It recently dawned on me what should be the most obvious argument for the individual right to “keep and bear arms.”
The primary purpose of the 10 Amendments that form the Bill of Rights is to protect the natural rights of the individual from an encroaching federal government function. The only way someone would not know this is if they have not read them.
In fact, each of the Bill of Right’s 10 Amendments – there were originally 17 – states this by use of the words person, people, owner, or accused. The only two that do not expressly state the individual are the Seventh and Eighth. They do, however, use inference to make the point that both pertain to the individual.

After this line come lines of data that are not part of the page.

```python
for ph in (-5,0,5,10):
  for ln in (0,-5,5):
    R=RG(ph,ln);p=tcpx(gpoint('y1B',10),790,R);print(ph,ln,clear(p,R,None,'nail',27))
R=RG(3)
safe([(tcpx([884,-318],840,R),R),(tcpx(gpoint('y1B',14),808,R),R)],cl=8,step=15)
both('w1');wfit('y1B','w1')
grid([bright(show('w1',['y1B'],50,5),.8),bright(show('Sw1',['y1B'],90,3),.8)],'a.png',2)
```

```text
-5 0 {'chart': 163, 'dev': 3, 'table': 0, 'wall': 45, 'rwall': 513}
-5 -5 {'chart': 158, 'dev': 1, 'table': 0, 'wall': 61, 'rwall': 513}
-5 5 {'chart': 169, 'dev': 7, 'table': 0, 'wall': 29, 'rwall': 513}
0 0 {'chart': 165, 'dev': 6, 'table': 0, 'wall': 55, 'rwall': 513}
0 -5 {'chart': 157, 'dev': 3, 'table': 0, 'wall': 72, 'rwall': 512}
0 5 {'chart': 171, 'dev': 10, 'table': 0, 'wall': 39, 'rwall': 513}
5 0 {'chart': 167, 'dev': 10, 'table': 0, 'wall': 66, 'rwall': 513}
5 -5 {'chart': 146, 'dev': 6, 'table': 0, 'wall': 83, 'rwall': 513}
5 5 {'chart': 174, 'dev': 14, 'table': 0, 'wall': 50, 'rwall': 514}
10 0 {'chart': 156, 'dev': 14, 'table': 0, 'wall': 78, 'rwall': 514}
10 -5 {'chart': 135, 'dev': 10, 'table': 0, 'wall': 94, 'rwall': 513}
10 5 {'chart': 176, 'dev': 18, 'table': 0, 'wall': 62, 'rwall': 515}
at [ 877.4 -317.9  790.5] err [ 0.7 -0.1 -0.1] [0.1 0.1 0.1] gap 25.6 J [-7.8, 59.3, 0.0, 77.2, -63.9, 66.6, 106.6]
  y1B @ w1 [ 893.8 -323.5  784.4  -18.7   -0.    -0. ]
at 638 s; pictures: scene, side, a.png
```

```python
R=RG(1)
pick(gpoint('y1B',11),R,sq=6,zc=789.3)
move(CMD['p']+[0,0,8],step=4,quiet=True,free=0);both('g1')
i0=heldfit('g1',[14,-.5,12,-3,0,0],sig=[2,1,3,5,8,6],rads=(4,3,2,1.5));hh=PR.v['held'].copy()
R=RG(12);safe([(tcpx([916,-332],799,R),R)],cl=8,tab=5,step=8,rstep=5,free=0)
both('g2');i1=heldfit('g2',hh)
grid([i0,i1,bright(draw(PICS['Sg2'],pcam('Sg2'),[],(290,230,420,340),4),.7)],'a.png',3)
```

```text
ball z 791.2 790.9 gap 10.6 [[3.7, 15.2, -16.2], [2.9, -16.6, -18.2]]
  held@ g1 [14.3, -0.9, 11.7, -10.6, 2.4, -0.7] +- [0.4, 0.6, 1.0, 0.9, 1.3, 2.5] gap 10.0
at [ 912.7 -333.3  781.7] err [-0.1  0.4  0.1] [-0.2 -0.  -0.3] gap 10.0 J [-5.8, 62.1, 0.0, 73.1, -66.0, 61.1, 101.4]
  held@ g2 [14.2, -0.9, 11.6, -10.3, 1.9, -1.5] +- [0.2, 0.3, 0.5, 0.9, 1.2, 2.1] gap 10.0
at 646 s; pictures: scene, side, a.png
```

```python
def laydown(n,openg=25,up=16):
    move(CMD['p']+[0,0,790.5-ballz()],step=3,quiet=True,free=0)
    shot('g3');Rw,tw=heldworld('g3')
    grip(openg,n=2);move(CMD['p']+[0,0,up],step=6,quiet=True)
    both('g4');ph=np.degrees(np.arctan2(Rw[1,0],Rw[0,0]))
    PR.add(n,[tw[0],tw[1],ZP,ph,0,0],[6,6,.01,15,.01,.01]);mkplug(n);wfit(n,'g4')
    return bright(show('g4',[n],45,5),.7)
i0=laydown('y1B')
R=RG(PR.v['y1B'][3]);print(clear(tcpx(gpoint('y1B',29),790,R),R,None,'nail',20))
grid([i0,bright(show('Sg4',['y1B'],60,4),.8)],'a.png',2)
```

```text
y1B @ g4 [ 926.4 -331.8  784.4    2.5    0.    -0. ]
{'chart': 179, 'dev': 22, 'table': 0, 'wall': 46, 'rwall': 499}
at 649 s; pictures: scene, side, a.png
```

So when a leftist begins to spout off about the Second Amendment, that it applies only to militias, we must remind him of this. If necessary, review each of the 10, and it will become clear that the founders did not intend for nine of the 10 to pertain primarily to the individual and yet single out just the Second as not having any individual-protection component. It defies logic. But then so does liberalism.
Rather than take my word for it – let’s do just that. Let’s quickly review all 10 of the Amendments to see that they are in fact meant to protect the individual.
The First is obvious. Most people are familiar with it, and it is quoted by the left quite often. It’s clearly an individual right. Again – we are looking for the key words: people, person, owner, accused or an inference. All these terms equal the individual.
Congress shall make no law respecting an establishment of religion, or prohibiting the free exercise thereof; or abridging the freedom of speech, or of the press; or the right of the people peaceably to assemble, and to petition the government for a redress of grievances.
Inference and “people.”
Number 2 I will skip for now and deal with it at the end.